Та кара, что преступник налагает
Сам на себя, страшней и тяжелее
Загробных мук.

 

I may have been, or am, doth rest between
Heaven and myself; I shall not choose a mortal
To be my mediator. <…>
There is no power in holy men,
Nor charm in prayer, nor purifying form
Of penitence, nor outward look, nor fast,
Nor agony, nor, greater than all these,
The innate tortures of that deep despair
Which is remorse without the fear of hell
But all in all sufficient to itself
Would make a hell of heaven,—can exorcise
From out the unbounded spirit, the quick sense
Of its own sins, wrongs, sufferance, and revenge
Upon itself; there is no future pang
Can deal that justice on the self-condemn'd
He deals on his own soul.

  •  

Манфред
Я лелеял грёзы,
<…> на утре юных дней:
Мечтал быть просветителем народов,
Достичь небес, — зачем? Бог весть! быть может,
Лишь для того, чтоб снова пасть на землю,
Но пасть могучим горным водопадом,
Что, с высоты заоблачной свергаясь
В дымящуюся бездну, восстаёт
Из бездны ввысь туманами и снова
С небес стремится ливнем. — Всё прошло,
И всё это был сон.

Аббат
Но почему же?

Манфред
Я обуздать себя не мог; кто хочет
Повелевать, тот должен быть рабом;
Кто хочет, чтоб ничтожество признало
Его своим властителем, тот должен
Уметь перед ничтожеством смиряться,
Повсюду проникать и поспевать
И быть ходячей ложью. Я со стадом
Мешаться не хотел, хотя бы мог
Быть вожаком. Лев одинок — я тоже.

Аббат
Зачем не жить, не действовать иначе?

Манфред
Затем, что я всегда гнушался жизни.
Я не жесток; но я — как жгучий вихрь,
Как пламенный самум, что обитает
Лишь в тишине пустынь и одиноко
Кружит среди её нагих песков,
В её бесплодном, диком океане.
Он никого не ищет, но погибель
Грозит всему, что встретит он в пути.
Так жил и я; и тех, кого я встретил
На жизненном пути, — я погубил.

 

I have had those earthly visions
<…> in my youth,
To make my own the mind of other men,
The enlightener of nations; and to rise
I knew not whither—it might be to fall;
But fall, even as the mountain—cataract,
Which having leapt from its more dazzling height,
Even in the foaming strength of its abyss
(Which casts up misty columns that become
Clouds raining from the re-ascended skies)
Lies low but mighty still.—But this is past,
My thoughts mistook themselves.

ABBOT. And wherefore so?

MANFRED. I could not tame my nature down; for he
Must serve who fain would sway—and soothe, and sue,
And watch all time, and pry into all place,
And be a living lie, who would become
A mighty thing amongst the mean, and such
The mass are; I disdain'd to mingle with
A herd, though to be leader—and of wolves.
The lion is alone, and so am I.

ABBOT. And why not live and act with other men?

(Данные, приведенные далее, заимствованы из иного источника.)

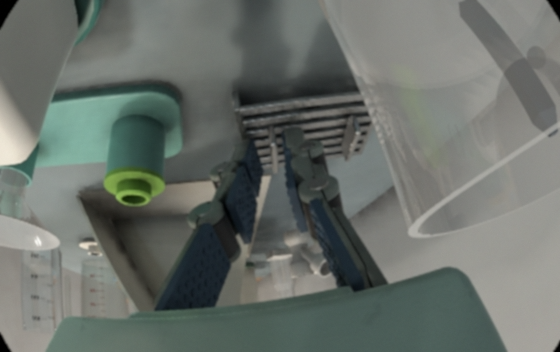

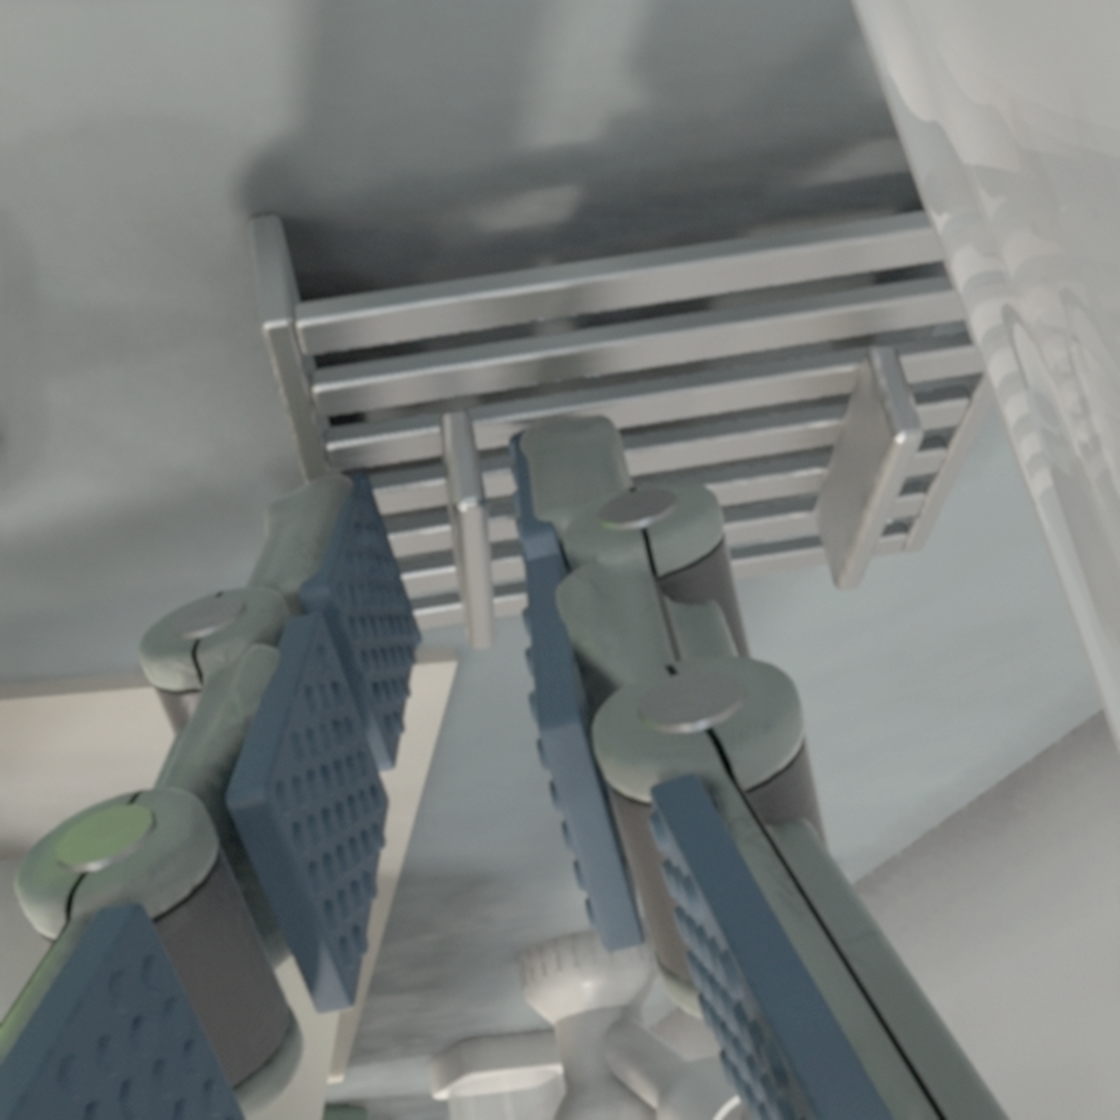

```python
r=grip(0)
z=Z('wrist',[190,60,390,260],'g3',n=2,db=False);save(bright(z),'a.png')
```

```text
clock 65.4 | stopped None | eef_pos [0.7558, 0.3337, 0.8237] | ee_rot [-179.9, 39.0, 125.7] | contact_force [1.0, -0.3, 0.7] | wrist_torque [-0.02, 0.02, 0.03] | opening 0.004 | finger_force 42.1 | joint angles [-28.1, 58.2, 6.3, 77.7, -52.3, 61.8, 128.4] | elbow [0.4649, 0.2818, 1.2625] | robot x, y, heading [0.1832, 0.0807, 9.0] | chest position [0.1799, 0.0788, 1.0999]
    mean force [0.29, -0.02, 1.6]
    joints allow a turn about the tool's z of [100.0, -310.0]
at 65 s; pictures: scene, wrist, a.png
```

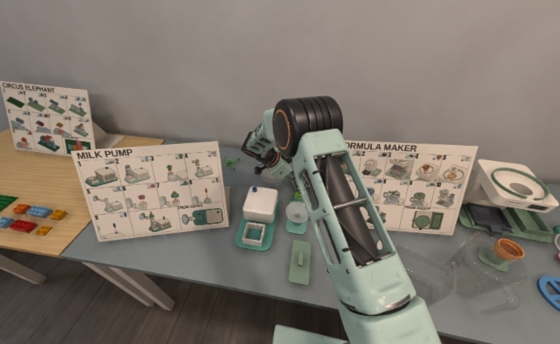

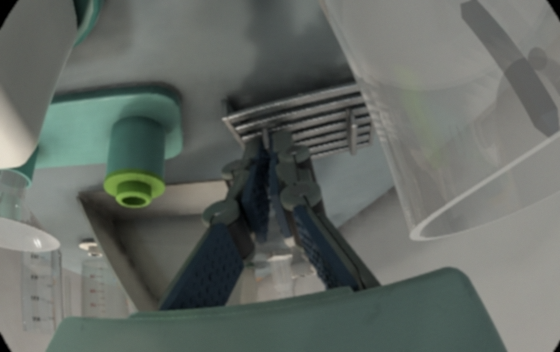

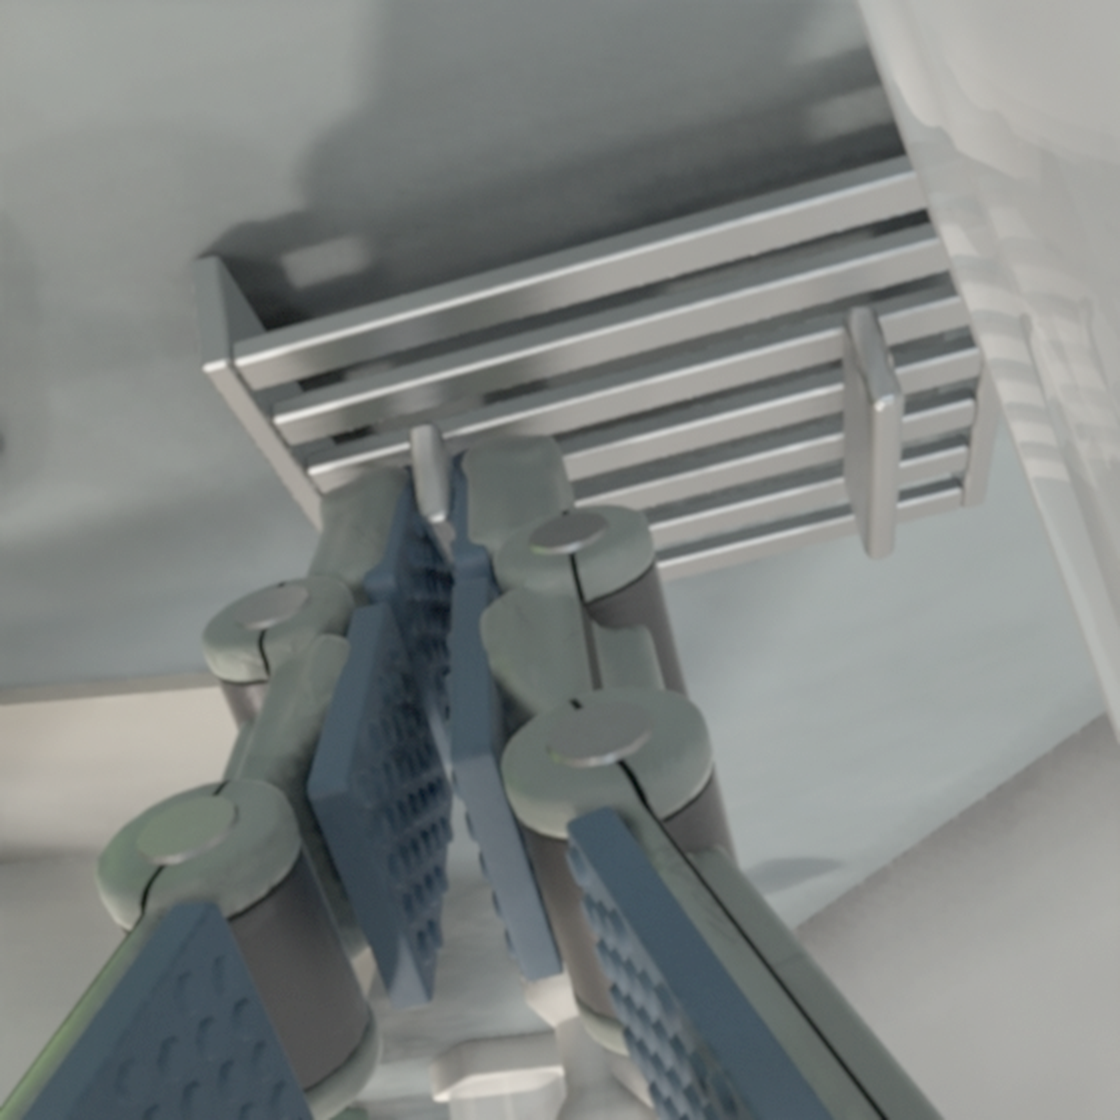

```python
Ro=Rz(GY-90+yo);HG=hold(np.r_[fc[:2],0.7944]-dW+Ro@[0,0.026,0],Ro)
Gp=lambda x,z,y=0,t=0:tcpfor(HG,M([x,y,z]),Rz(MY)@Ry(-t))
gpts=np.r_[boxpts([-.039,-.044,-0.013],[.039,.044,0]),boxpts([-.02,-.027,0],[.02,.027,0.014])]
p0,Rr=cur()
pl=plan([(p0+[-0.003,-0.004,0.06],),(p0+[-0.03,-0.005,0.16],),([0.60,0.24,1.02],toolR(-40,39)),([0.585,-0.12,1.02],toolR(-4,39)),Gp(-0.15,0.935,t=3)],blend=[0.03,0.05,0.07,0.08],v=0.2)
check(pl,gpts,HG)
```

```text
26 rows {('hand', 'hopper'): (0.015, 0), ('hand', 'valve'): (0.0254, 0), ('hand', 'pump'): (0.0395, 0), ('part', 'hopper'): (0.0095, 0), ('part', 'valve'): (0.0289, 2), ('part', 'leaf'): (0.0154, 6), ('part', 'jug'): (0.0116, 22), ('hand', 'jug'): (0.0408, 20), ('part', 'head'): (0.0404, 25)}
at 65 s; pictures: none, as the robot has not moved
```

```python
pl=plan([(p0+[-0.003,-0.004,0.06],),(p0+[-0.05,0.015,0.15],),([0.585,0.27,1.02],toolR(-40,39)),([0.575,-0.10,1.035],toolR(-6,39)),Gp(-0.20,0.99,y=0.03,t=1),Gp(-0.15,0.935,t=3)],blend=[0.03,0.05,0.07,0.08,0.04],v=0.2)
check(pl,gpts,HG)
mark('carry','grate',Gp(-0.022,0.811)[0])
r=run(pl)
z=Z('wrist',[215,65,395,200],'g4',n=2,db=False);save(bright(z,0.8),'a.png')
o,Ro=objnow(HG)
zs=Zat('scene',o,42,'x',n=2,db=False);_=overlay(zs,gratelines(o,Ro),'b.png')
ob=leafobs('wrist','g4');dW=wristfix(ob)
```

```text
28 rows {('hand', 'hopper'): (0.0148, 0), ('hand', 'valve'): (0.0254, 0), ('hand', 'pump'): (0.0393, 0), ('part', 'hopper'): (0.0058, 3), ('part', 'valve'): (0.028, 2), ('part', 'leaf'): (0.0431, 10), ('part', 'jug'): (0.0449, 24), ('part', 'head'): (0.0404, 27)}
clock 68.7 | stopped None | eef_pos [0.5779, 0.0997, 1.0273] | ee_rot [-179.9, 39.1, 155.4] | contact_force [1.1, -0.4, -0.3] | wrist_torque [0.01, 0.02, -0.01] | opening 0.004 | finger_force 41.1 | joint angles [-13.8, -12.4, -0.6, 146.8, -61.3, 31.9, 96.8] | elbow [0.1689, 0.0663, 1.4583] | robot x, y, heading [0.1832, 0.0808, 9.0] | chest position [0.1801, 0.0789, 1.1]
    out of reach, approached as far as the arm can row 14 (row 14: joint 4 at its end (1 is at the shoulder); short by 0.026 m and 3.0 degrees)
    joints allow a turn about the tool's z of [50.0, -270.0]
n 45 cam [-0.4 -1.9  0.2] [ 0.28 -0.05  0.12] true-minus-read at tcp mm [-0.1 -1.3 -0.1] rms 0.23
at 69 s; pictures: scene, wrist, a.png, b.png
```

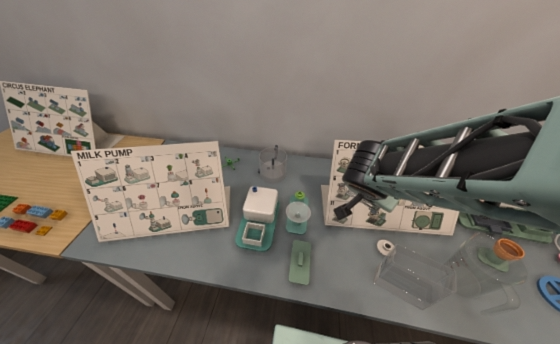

MANFRED. Because my nature was averse from life;
And yet not cruel; for I would not make,
But find a desolation. Like the wind,
The red—hot breath of the most lone Simoom,
Which dwells but in the desert, and sweeps o'er
The barren sands which bear no shrubs to blast
And revels o'er their wild and arid waves,
And seeketh not, so that it is not sought,
But being met is deadly,—such hath been
The course of my existence; but there came
Things in my path which are no more.

Сцена 4[править]

  •  

Аббат
Неведомый! Скажи, ответствуй: кто ты?

Дух
Его Судьба. Идём — настало время.

Манфред
О, я на всё готов, но презираю
Твой властный зов!
<…> я с каждым вздохом
Теряю жизнь, но презираю вас!
Я не смирюсь, покуда сердце бьётся,
Не отступлю, хотя бы мне пришлось
Бороться с целым адом; вам удастся
Взять не меня, а только труп. <…>

Дух
Ты не избегнешь кары:
Твои грехи

Манфред
Не ты судья грехам!
Карает ли преступника преступник?
Убийцу тать? <…>
Что сделал я, то сделал; ты не можешь
Усилить мук, в моей груди сокрытых:
Бессмертный дух[2] сам суд себе творит
За добрые и злые помышленья.
Меня не искушал ты и не мог
Ни искушать, ни обольщать, — я жертвой
Твоей доныне не был — и не буду.
Сгубив себя, я сам и покараю
Себя за грех. Исчадья тьмы, рассейтесь!
Я покоряюсь смерти, а не вам!

 

ABBOT. What art thou, unknown being? answer!—speak!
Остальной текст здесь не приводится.